Something tells me the new cigarette is just around the corner

Whatever it was, I remember all the details. The shopkeeper had a fierce hairy nose. I’m talking heroically hairy. The kind of ould lad hair-sprouting that is only to be admired. If the man is a bachelor or has a spouse that has given up telling him, if he is left to his own crevices as it were, it can seem as if all the hair has migrated from top of his head to his nostril or the door of the ear. The shop was dark as shops used to be in those days. Before big windows and deli counters and exciting media partnerships with THE COMPETITIVE HEALTH TV programme. The kind of shop that that a dust on the Chomps or a white coating on the Dairy Milks that tasted manky, like American chocolate. The counter was on the right as you went in. And underneath the right hand side of that counter was a box of golf-ball chewing gum. Still the most uncompromising of all the chewing gums, the golf ball. They gave you lock-jaw. Maybe it was aspirational. No one played golf then except the doctor and someone from the Chamber of Commerce. But we cared not for golf because there were no golf ball ching-gums in that box. Instead it held fags. 12p each. That’s where so many smokers started. Local independent shopkeepers, thoughtfully opening the 10-boxes and selling them one by one. In a way it was the most avuncular of illegal dealing.

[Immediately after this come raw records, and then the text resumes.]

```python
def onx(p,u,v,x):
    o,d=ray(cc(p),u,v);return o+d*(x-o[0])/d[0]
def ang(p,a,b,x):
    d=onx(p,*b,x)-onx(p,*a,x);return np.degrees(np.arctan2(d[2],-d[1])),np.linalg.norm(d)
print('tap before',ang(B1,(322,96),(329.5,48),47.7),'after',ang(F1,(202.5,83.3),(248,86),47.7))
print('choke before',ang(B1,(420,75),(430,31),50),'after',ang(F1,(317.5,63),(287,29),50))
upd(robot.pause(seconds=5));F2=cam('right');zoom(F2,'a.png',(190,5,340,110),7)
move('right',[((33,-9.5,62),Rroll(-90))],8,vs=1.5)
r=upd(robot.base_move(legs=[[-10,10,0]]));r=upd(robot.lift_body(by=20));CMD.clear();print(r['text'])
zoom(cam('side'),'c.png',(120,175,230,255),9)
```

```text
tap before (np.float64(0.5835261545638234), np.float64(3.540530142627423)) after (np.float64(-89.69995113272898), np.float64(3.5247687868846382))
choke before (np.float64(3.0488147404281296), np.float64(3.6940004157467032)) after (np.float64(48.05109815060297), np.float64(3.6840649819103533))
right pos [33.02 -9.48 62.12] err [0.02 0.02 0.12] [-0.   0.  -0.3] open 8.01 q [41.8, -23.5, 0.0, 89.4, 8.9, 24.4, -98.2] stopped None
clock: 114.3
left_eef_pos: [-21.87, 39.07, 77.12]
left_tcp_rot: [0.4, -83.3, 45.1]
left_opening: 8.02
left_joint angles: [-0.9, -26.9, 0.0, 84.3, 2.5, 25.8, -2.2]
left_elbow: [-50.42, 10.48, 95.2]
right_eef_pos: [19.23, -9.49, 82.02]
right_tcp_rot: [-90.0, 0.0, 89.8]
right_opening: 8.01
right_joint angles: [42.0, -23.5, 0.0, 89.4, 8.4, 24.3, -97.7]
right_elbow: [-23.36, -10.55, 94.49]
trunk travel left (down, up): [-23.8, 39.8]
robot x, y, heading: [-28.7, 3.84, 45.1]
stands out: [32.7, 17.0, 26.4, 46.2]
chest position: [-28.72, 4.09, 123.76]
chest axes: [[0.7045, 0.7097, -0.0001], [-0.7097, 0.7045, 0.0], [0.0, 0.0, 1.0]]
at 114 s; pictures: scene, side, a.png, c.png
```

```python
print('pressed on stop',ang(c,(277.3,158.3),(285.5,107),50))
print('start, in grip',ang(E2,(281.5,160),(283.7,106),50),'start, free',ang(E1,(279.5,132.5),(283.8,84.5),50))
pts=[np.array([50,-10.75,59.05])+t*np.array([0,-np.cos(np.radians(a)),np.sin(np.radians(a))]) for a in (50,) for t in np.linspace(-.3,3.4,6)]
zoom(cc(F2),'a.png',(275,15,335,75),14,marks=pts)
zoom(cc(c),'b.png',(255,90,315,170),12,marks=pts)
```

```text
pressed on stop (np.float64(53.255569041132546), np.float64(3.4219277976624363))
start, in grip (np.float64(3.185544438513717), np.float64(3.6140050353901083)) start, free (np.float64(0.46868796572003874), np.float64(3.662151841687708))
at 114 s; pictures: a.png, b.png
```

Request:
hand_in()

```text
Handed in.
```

Recently I saw some teenagers loitering in a playground. I was shepherding a baby around which in a playground is not unlike being a butler. An adult who is invisible but because of a job he does granted exclusive access to an inner sanctum. So the teenagers ignored me and talked about stuff that teenagers talk about: who was taking drugs and
accusing each other of being a frigid.
But the thing that struck me is that not one of the teenagers were smoking. I know there have been health campaigns, awareness-raising and clampdowns on selling without ID but surely some of the reason is the huge reduction in the number of underage shops that would sell tequila to toddlers if they had a note from their mam. Everywhere is part of a chain now that has a ‘strong corporate social responsibility strand’ and is ‘committed to engaging closely with the community at a grass roots level’ and you need an Age Card to buy cigarettes but no ID at all to eat yourself onto afternoon television with a sausage roll problem.
Smoking prevalence in Ireland is one of the lowest in the EU which kind of seems surprising given our impression of our own health but you understand it when you go abroad and all these subtitle-film looking people are smoking away to beat the band. Although not eating sausage rolls.
There’s no doubt the smoking is an industry that just needs to end. It kills people, hoovers up water and the land could be used for growing chickpeas or kidney beans.
But what will we replace it with? Hopefully we’ll actually become healthier and it’ll be triathlons and pointless races through bogs when there was a perfectly good road nearby.
But are we, deep down, as addictive as ever? Drink will always play the same role in society but what will happen when smoking is just the preserve of a few stone mad hoors and a few doubtful vapers realising they look like they’re sucking on an empty Bic? What will take smoking’s place?
Maybe it’ll be gambling. For some reason no one seems to mind gambling firms sponsoring absolutely everything. Or is it smart phones or computer games but none of those are about ‘consuming’ something the way fags were.
But something tells me the new cigarette is just around the corner. Hiding in the long grass next to the golf-balls.